V17: Paul Davis Goes Global
Varoom’s regular columnist on Vlad The Impaler, financial spot illustration and Twitter. Varoom 17 extract.
Globalisation: It’s Not At All New At All.
©Paul Davis 2011.
I don’t get this overused so-called new-fangled word ‘globalisation’ at all. Think of past super-powers; surely it comes down to what technology was available at the time. Think of the success of The Romans, The Ottomans, Ivan The Terrible, any colonialism: The Spanish, The British, The Danes (even The Belgians for God’s sake); if they’d had Facebook, Twitter or any social media for that matter (imagine Vlad The Impaler on Linkedin showing his portfolio of recent projects) along with fighter/bombers, landmines, drones and the likethen who knows what would have happened. The HorsebackDeliveryService was a galloping, sweaty forerunner to YouSendIt. At least they tried to rule, degrade and rape the world with their limited resources of swords, catapults, slings and arrows, canons, syphilis and crazy religious beliefs. Nowadays we can can natter pointlessly to anyone anywhere; or buy and sell hundreds of different currencies in a nanosecond, salivate with hedge-funds, futures and options; trade commodities in a trillion different directions and then with misguided timing and the push of a few wrong buttons, lose it all and then miraculously pay ourselves a healthy end-of-year bonus. If you’re a banker, of course.
We’re not though, are we? No, we’re illustrators. But we are just as determined as any city boy idiot to forge ever forwards in this increasingly competitive world. I did some research and I estimate that, for instance, within our biggest market – America – and within the 30-odd billion dollars of exports to the US, financial spot illustration is responsible for about 2.7% of that total – which in other words, in real terms, is around $800,000,000 per annum. Just to America!
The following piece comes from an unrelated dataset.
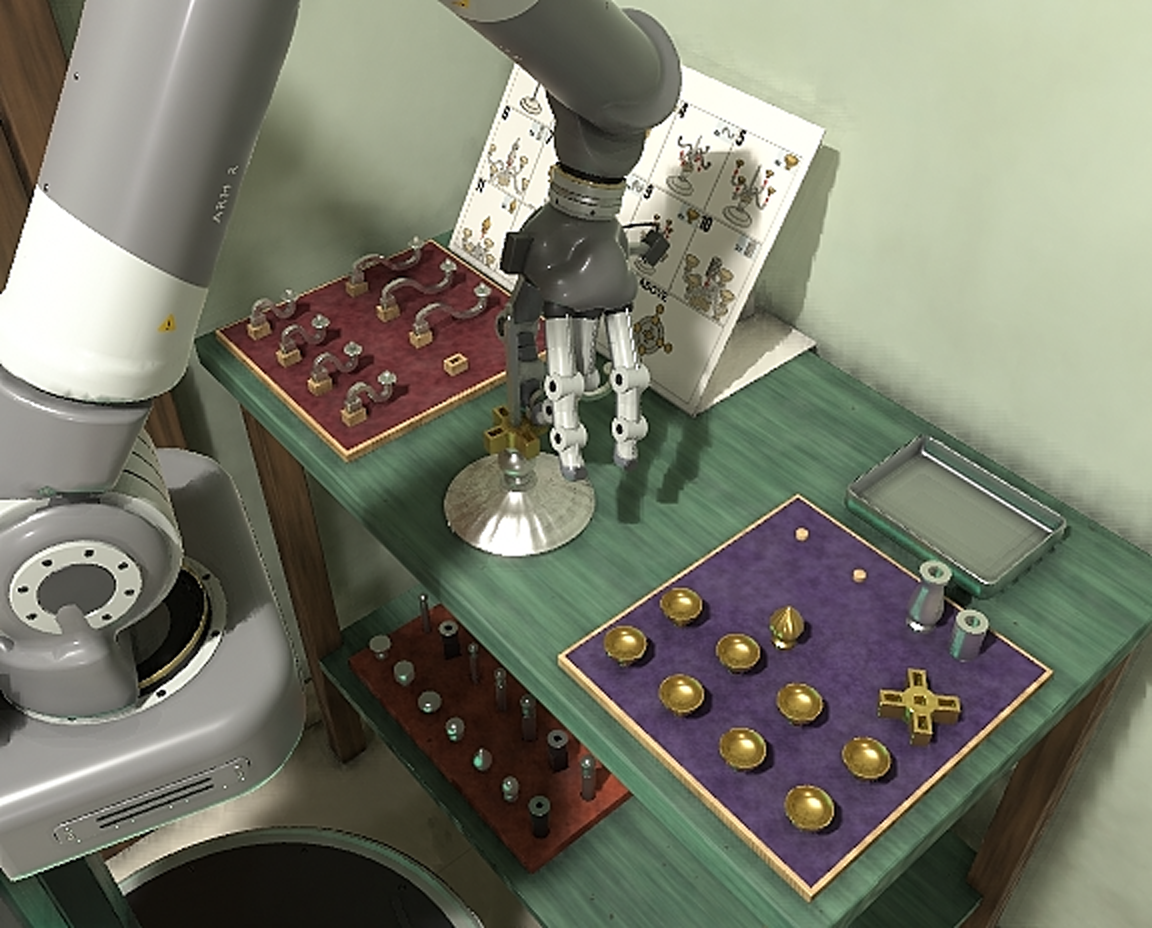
Think now of the BRICS market – Brazil, Russia, India and China – the potential for edging into the financial spot illustration market in those fiscally blossoming countries is enormous. As those generous USA for Africa self promoters once sang, we are the world, we are the future.
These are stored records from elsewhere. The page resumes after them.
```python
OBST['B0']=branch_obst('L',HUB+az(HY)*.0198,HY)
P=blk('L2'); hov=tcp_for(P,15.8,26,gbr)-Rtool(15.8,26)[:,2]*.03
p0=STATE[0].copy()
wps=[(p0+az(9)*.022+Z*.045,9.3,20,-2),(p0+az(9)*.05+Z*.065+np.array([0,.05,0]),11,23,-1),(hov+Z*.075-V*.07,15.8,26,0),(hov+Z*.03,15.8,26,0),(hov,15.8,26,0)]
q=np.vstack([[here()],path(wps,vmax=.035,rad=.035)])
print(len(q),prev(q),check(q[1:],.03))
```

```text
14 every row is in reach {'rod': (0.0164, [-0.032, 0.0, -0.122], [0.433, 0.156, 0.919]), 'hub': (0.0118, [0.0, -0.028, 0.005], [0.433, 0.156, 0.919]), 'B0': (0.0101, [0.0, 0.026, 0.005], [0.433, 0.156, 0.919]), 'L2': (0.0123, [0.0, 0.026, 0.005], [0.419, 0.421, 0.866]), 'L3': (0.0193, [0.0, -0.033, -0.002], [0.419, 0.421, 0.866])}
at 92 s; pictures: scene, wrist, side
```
So we should be proud. Even though our fees haven’t budged – in fact they’ve dipped in real terms – since 1983, we can hold our heads high, clasp that pencil with pride, do countless roughs for no reason, for dithering clients with absolutely no clue, all over this world with a sense of self-worth, a feeling of belonging and, most importantly, public recognition and support. Questions should be asked in The House.
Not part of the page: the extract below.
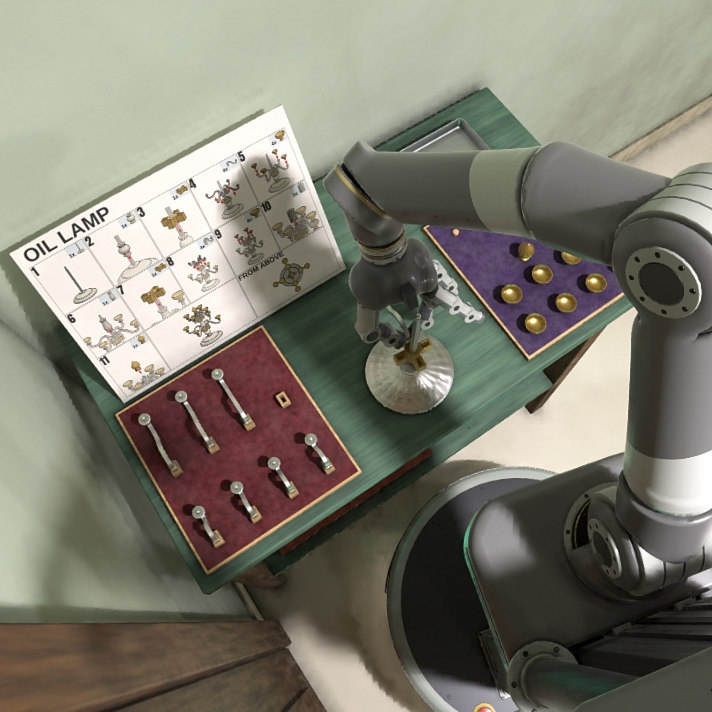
A cruel acronym of warning though: PIGS. Be careful when dealing with those ne’er-do well countries. Portugal, Ireland, Greece and Spain (in the UK, it could easily stand for Plymouth, Ilfracombe, Gravesend and Stoke as far as I’m concerned). I’ve done many a financial spot illustration for the aforementioned and the art directors always focus on the misery they’re going through; the impending bankruptcy, the inflation, the rioting. I want to be involved with positivity – a sense of creative fun and the brilliant use of visual metaphor should be employed, not some dull grey pie-chart (“in your style”) underneath the title ‘The Falling Markets Since Deregulation’ denoting just how bad things have become. Their fault – not ours; we’re merely fiscal viualists rampantly eking out a living based on others’ grim monetary denouement.